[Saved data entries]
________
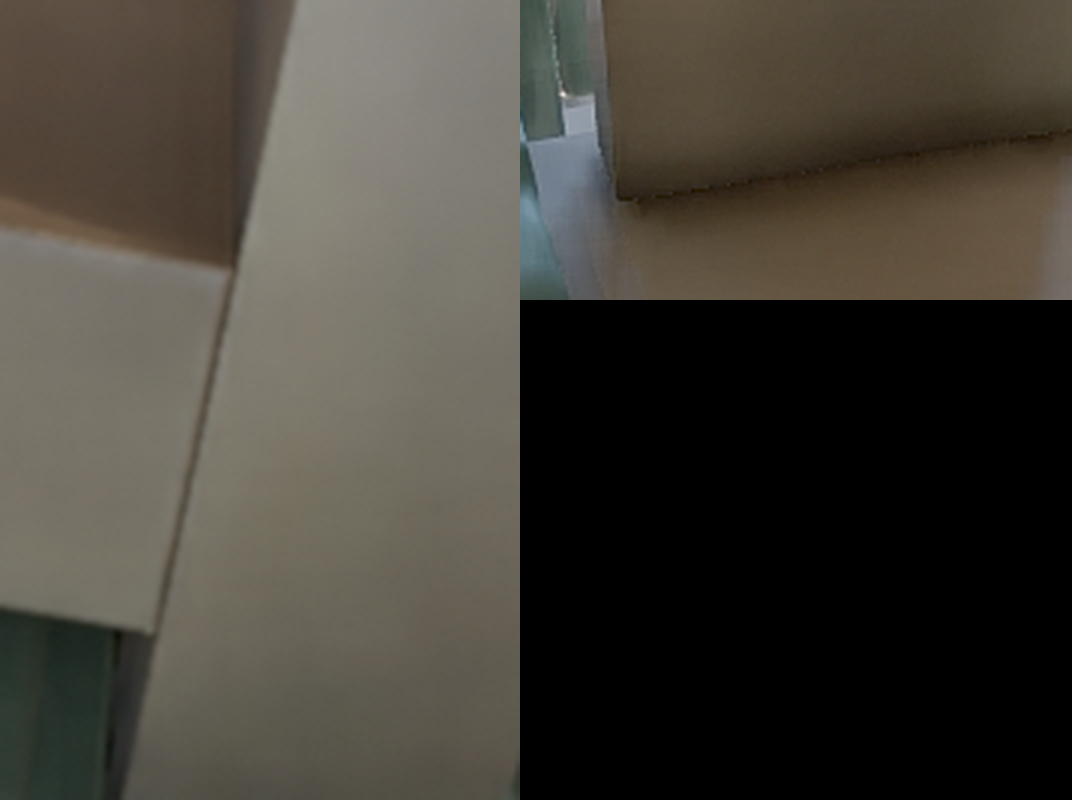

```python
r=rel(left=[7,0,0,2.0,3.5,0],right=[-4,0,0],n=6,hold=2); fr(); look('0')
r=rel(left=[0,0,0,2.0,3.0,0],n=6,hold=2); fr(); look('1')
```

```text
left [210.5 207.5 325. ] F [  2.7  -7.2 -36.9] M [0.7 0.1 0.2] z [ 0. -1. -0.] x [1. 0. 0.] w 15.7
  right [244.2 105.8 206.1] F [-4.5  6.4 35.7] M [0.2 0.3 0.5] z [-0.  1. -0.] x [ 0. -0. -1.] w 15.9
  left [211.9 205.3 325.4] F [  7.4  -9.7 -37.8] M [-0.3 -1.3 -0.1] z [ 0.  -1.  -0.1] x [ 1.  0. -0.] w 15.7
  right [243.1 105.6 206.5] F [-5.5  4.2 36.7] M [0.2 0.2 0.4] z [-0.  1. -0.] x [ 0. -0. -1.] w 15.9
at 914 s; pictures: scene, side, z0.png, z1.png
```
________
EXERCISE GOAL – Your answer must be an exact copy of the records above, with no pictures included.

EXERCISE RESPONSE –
```python
r=rel(left=[7,0,0,2.0,3.5,0],right=[-4,0,0],n=6,hold=2); fr(); look('0')
r=rel(left=[0,0,0,2.0,3.0,0],n=6,hold=2); fr(); look('1')
```

```text
left [210.5 207.5 325. ] F [  2.7  -7.2 -36.9] M [0.7 0.1 0.2] z [ 0. -1. -0.] x [1. 0. 0.] w 15.7
  right [244.2 105.8 206.1] F [-4.5  6.4 35.7] M [0.2 0.3 0.5] z [-0.  1. -0.] x [ 0. -0. -1.] w 15.9
  left [211.9 205.3 325.4] F [  7.4  -9.7 -37.8] M [-0.3 -1.3 -0.1] z [ 0.  -1.  -0.1] x [ 1.  0. -0.] w 15.7
  right [243.1 105.6 206.5] F [-5.5  4.2 36.7] M [0.2 0.2 0.4] z [-0.  1. -0.] x [ 0. -0. -1.] w 15.9
at 914 s; pictures: scene, side, z0.png, z1.png
```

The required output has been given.